Wayne Hsiung
Key Player

The founder of the radical activist group Direct Action Everywhere (DxE), Wayne Hsiung spends his time harassing people for daring to enjoy meat—that is, when Wayne’s not busy getting arrested or preparing for his next trial.

Before he was a full-time animal rights activist, Wayne was a student at the University of Chicago, where he focused on behavioral law and economics. In 2007, Hsiung collaborated with Harvard professor and Obama-era appointee Cass Sunstein in order to co-author a paper on climate change and its supposed effects on animals.

As a corporate lawyer, Hsiung worked on consumer fraud class action lawsuits and managed an animal law practice.

These days, you’re much more likely to find Hsiung in the role of defendant. He is currently facing felony charges for “rescuing”—that is, stealing—a turkey from a poultry farm and for kidnapping a pair of goats in North Carolina. Due to constant harassment resulting in a restraining order, Hsiung and his group are now legally restricted from entering a Whole Foods in California.

Following a series of protests targeting chicken farmers, Hsiung was arrested and charged with felony and misdemeanor counts, along with a number of other Berkeley area DxE activists. The charges include trespassing and felony conspiracy second-degree burglary. One of the activists allegedly attacked a farm employee and a farm owner in the course of the protests. The attorney representing the DxE activists claimed his clients “did what they did because they thought it was right.”

Like many other activists in the movement, Hsiung didn’t start out as a radical—though he was set on that path at a young age.

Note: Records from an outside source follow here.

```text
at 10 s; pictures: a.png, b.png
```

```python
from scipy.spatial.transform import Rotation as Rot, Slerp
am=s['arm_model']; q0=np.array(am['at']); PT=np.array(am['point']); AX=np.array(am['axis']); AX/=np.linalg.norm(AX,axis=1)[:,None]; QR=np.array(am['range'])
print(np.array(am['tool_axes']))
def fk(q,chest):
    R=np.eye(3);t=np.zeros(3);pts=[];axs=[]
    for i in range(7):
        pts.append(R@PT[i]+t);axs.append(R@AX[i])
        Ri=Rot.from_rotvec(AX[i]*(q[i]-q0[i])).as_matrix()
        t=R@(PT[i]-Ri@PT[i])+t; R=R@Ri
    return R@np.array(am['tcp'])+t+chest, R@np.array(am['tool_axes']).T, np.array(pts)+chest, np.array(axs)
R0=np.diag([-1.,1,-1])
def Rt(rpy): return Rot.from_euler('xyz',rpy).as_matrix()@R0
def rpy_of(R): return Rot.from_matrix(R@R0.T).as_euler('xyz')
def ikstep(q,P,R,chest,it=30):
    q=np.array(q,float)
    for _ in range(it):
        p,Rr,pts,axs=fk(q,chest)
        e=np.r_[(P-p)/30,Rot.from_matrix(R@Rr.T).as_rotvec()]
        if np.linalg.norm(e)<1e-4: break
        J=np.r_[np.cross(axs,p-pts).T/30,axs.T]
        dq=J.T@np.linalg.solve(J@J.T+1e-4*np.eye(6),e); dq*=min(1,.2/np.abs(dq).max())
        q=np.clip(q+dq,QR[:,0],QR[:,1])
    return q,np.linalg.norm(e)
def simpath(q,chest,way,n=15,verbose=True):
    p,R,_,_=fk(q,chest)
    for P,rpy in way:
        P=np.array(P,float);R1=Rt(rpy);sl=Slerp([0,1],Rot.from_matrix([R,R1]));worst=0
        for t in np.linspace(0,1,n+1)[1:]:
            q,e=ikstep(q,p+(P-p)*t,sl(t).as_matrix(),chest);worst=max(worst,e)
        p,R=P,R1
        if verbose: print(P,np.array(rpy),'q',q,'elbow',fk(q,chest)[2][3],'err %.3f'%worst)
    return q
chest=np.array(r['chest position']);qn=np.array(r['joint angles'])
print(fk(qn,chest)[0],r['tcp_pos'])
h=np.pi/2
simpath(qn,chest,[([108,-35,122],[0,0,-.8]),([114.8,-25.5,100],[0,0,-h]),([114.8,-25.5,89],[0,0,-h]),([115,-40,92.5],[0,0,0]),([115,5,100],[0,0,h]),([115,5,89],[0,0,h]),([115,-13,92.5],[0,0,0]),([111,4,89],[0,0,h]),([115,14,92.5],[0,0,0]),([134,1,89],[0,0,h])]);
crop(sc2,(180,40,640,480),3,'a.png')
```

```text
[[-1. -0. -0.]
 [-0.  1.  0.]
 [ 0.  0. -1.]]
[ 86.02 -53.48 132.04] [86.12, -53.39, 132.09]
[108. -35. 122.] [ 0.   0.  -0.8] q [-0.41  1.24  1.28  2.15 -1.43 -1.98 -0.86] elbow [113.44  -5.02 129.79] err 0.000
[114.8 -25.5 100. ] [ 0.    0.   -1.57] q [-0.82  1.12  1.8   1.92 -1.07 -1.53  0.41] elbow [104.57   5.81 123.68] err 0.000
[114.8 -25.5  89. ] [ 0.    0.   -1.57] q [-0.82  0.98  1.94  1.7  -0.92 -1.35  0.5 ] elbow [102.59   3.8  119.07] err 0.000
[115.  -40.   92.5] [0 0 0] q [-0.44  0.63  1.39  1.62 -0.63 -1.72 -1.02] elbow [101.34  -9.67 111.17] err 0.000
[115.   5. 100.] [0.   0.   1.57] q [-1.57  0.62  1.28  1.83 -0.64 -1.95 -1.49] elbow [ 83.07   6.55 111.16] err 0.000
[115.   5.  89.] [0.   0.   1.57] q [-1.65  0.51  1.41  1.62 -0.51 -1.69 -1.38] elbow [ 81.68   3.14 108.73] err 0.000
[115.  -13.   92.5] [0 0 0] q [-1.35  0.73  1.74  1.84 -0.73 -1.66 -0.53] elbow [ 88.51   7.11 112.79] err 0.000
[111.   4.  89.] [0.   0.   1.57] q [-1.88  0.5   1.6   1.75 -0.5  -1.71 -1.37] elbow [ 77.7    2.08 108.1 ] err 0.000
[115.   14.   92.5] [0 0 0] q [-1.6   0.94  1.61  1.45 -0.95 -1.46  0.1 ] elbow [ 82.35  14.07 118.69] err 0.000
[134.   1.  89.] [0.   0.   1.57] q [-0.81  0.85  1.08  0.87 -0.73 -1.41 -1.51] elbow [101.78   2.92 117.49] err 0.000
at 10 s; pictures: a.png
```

In an interview, Hsiung identifies a moment when, as a child in China, he saw live animals being sold outside of a restaurant, and this prompted him to set out on the road to becoming an animal rights activist. Eventually, he became involved in pushes for animal welfare, but decided animal welfare wasn’t radical enough and the approach came with “major limitations,” including that animal welfare does not stop people from eating meat, eggs, and dairy.

In 2013, Hsiung fully embraced his turn to radical activism and founded Direct Action Everywhere, based in Berkeley, California.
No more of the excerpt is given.